By Leon Louw, founder of WhyAfrica
18 April 2021 – Investing in Africa should not only be about big profits in the back pocket. Any African country is a high-risk investment destination, and proper risk assessments should be carried out before you wet your feet. However, high-risk investments can be extremely rewarding if you are in it for the long run, but most of all, if you are prepared to invest in the people of Africa.
To invest in Africa is a risky business. Extensive country and political risk assessments are key before making a final investment decision. Large engineering projects like the LNG development in Mozambique or the Grand Ethiopian Renaissance Dam (GERD) in Ethiopia, in fact, becomes political enterprises that run the risk of turning into political battlefields, at the expense of the investors, and ultimately, of the local communities who should really benefit from these large projects.
French multinational Total’s development in Mozambique has the potential to uplift the entire southern African region, but a group of insurgents has put a spoke in the wheel (for now), while GERD has stoked nationalistic fervour in both Ethiopia and Egypt.

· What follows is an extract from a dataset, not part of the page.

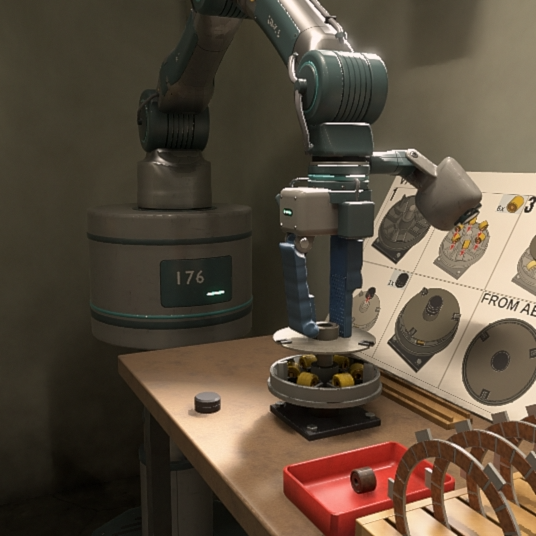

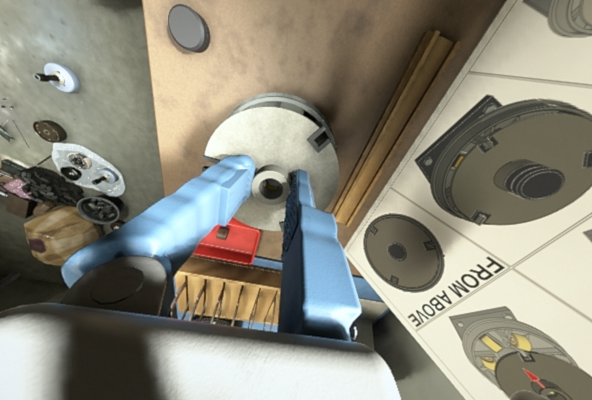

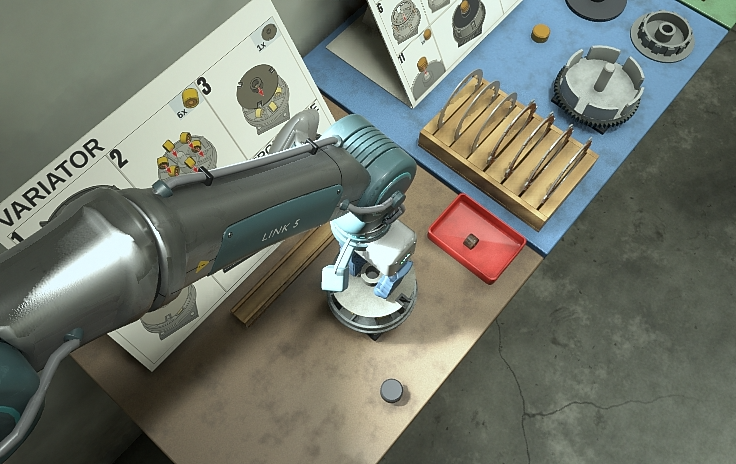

The gargantuan 1.1 mile-long concrete colossus is set to become Africa’s largest hydropower plant. Poor farmers and rich business executives are all awaiting the 5 gigawatts of electricity the project is expected to produce. However, negotiations between Egypt, Ethiopia, and Sudan about when and how to fill the dam has put the brakes on electricity production to the detriment of shareholders and investors, both in government and the private sector.
But it is not only the multinational mega-projects that need to invest in a proper risk assessment before entering a high-risk investment destination. Smaller enterprises like quarries, agricultural endeavours, mineral exploration projects or renewable energy developments all need to be as vigilant and prepared. In fact, one of the first companies to feel the brunt of the insurgents’ attack in Mozambique was a quarry and cement operation close to Palma.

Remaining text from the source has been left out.